In April, the IMF predicted the fall of Russia’s GDP to 5.5% in 2020 under the effects of the spread of coronavirus infection, while in January, the Fund expected the growth of the economy at the level of 1.9%. In 2021, the Fund expected economic growth in Russia to 3.5% instead of 2% in the January forecast.

the Forecast for world GDP

the IMF also lowered its April forecast for global GDP is expected to fall by 4.9% this year, but will recover and will rise 5.4% next year. “Pandemic [caused by a novel coronavirus diseases] COVID-19 had a negative impact on economic activity in the first half of 2020 than expected, and recovery is projected to be more gradual than expected earlier,” the report said.

As indicated in the report, the Fund downgraded its forecasts for global GDP in 2020 by 1.9 percentage points (PP), and next year by 0.4 p. p.

uncertainty

the Fund noted that “the degree of uncertainty in this forecast is higher than usual.” “The baseline forecast is based on key assumptions about the impact of the pandemic,” say the experts. It is noted that in the April forecast indicated “the unprecedented decline in global economic activity due pandemic coronavirus”. “Obtained since data suggests an even deeper recession than previously predicted for a number of countries,” the document says. According to Fund “a significant blow was inflicted on the labour market” in many countries. Thus, throughout the world in the first quarter of 2020 compared with the fourth quarter of last year disappeared more than 300 million jobs.

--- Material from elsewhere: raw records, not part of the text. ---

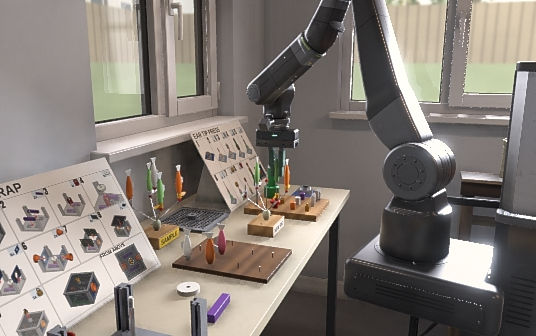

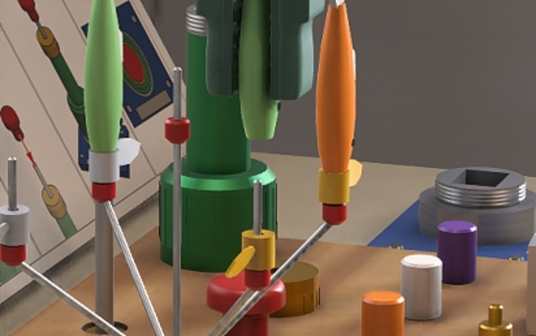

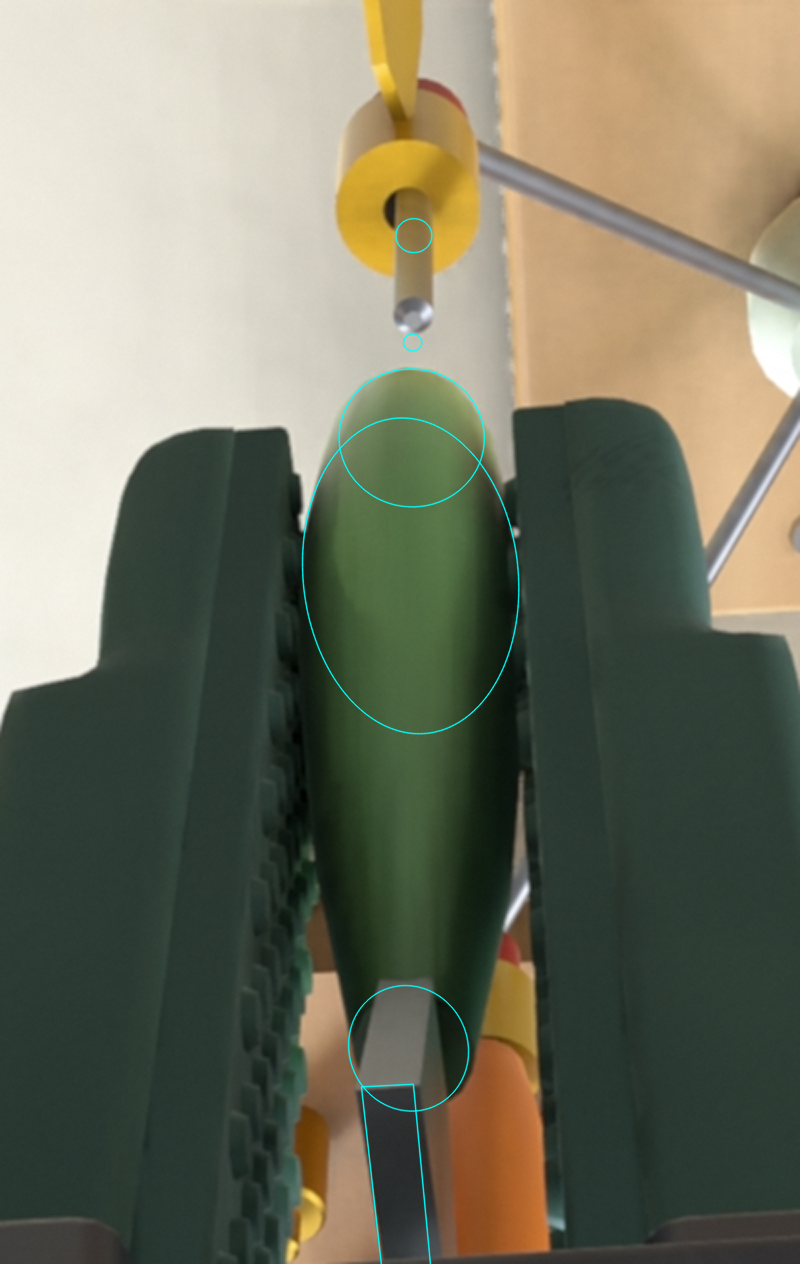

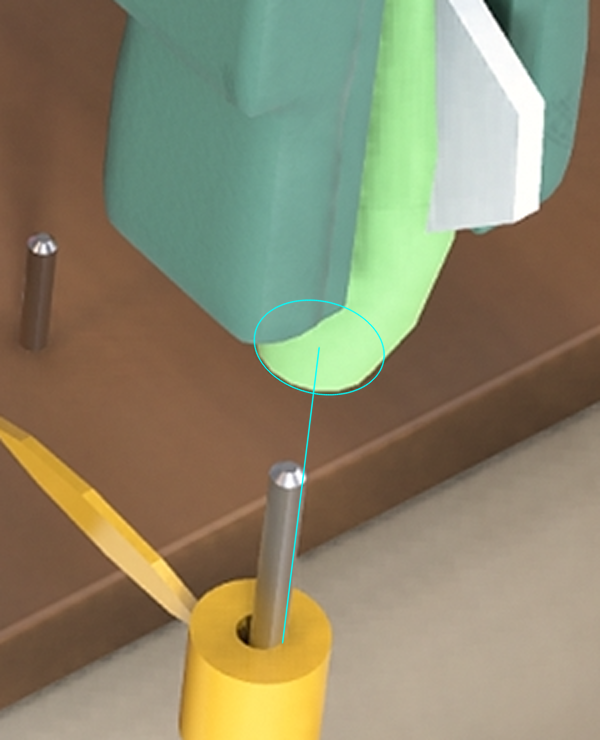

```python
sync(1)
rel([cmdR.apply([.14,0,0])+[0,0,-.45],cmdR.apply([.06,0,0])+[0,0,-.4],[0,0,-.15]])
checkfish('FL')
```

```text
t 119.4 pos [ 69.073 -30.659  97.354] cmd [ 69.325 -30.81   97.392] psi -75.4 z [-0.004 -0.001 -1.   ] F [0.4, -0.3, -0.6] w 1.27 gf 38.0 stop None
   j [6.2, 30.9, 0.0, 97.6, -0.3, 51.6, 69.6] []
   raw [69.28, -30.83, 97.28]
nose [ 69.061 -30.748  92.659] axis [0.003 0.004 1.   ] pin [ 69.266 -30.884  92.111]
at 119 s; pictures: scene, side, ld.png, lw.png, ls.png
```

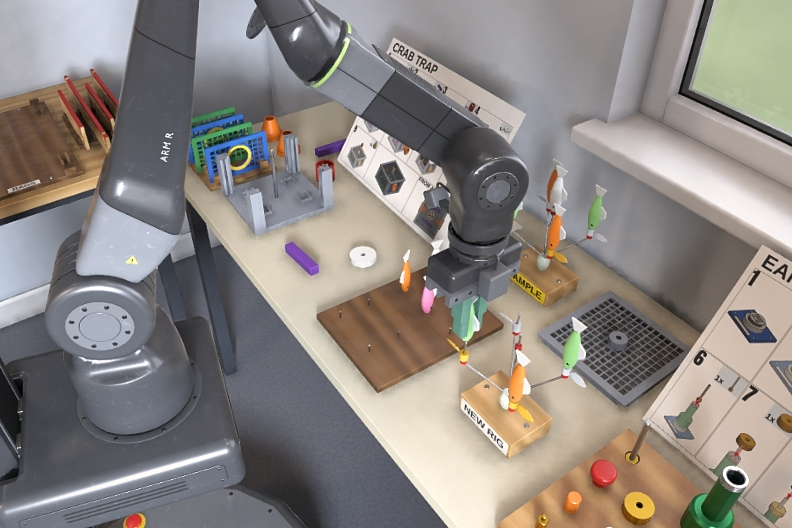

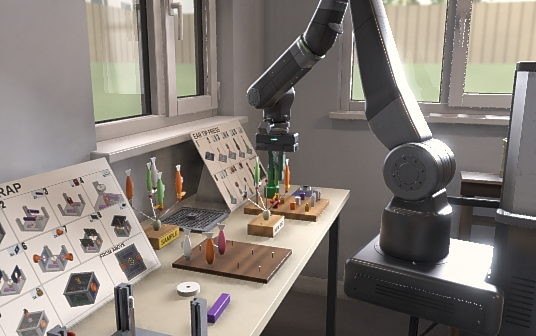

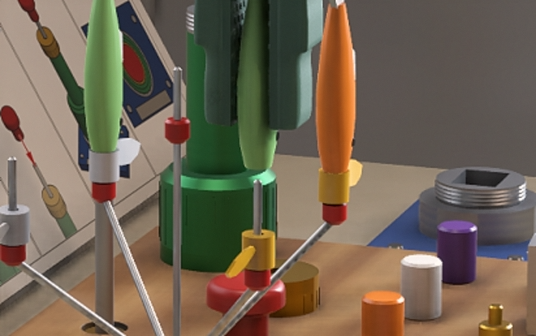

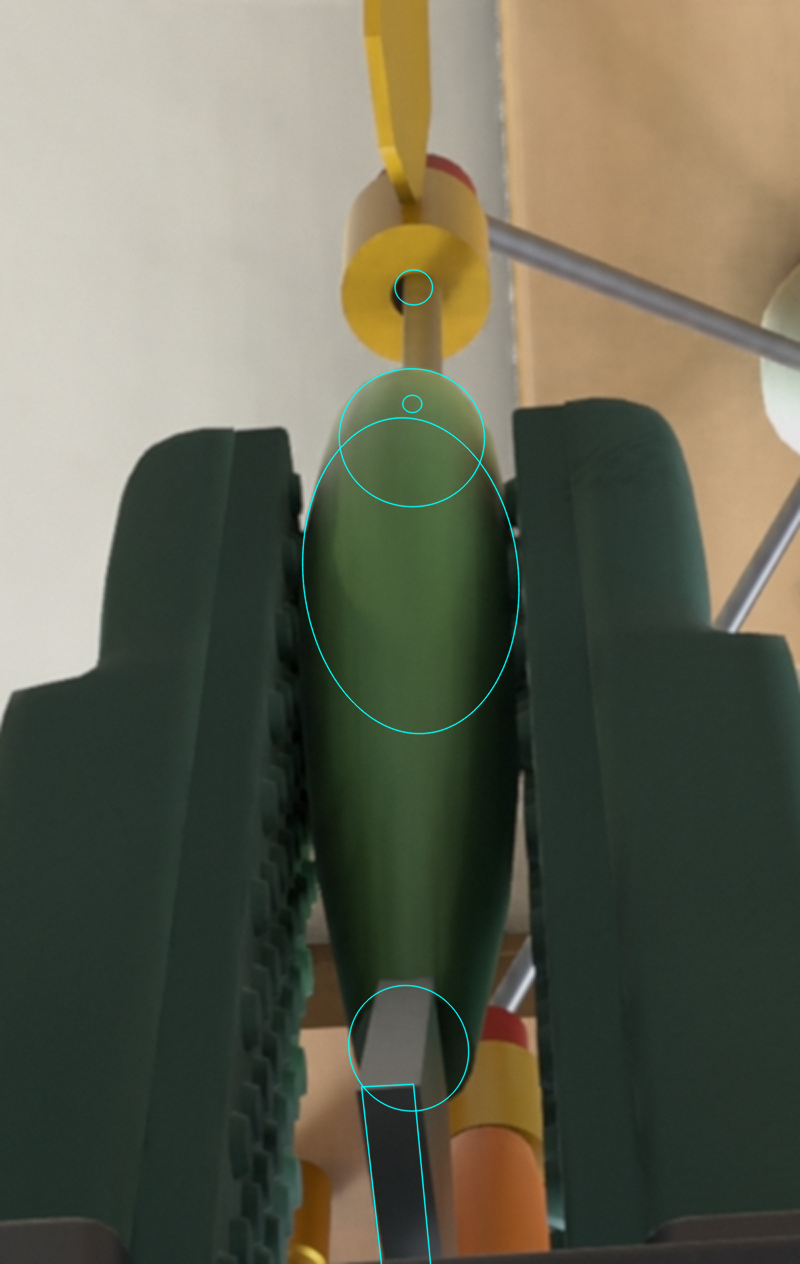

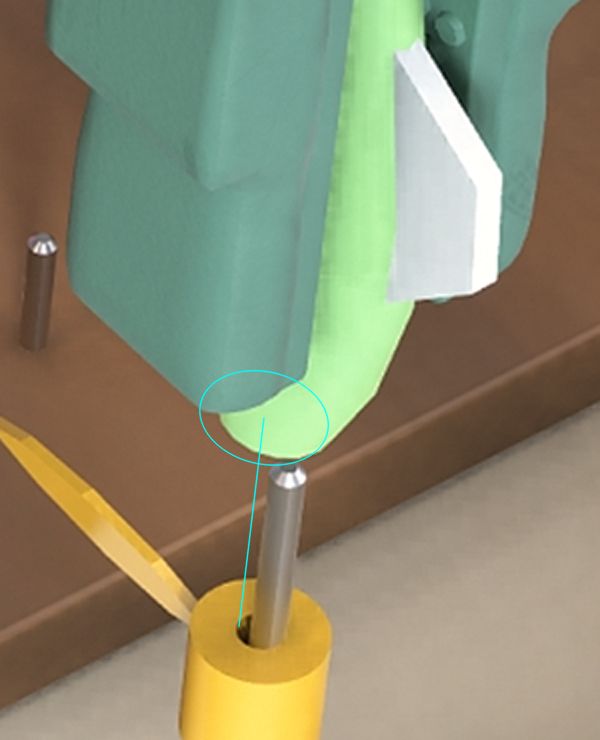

the Average inflation in advanced economies fell by around 1.3 p. p. tothe end of 2019 to 0.4% (annualized) by April 2020, while in emerging market economies, it dropped by 1.2 p. p., to 4.2%.

According to forecasts, decline in GDP of advanced economies in 2020 will be 8%, which is 1.9 percentage points lower than the April forecast. A deep recession this year is expected in the USA (a GDP fall of 8%), Japan (5.8 percent), UK (10,2%), France (12,5%) Italy and Spain (by 12.8 percent). As expected by the IMF, in 2021, the growth rate in advanced economies will increase by 4.8%. The GDP of emerging markets will fall this year by 3%, in the following, it is expected to increase by 5.9%.

the IMF Experts urge the international community to provide financial assistance to poor countries to develop their health and ease their debt burden. Foundation stresses the need to develop a vaccine for the coronavirus was available for all countries.